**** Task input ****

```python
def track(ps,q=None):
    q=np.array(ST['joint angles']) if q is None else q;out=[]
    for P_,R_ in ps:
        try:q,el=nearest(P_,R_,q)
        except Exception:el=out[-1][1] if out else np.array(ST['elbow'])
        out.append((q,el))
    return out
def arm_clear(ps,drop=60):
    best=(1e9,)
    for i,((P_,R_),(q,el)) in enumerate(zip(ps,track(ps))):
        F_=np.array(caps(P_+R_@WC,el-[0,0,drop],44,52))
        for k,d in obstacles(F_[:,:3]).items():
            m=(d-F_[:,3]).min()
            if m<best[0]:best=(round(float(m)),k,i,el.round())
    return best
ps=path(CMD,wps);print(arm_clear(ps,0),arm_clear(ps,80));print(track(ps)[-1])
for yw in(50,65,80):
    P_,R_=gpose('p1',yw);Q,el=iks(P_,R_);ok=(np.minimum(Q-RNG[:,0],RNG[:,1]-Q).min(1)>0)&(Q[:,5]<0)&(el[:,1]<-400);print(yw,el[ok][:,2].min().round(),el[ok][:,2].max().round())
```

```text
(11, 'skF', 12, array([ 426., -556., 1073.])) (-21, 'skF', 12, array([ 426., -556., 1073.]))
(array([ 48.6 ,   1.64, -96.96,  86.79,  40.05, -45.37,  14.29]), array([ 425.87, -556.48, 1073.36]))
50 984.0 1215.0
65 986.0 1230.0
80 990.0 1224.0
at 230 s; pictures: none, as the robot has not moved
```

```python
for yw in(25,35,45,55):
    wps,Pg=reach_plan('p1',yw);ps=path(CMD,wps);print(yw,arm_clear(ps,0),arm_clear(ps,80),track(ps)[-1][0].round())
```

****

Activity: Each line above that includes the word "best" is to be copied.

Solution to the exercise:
    best=(1e9,)
            if m<best[0]:best=(round(float(m)),k,i,el.round())
    return best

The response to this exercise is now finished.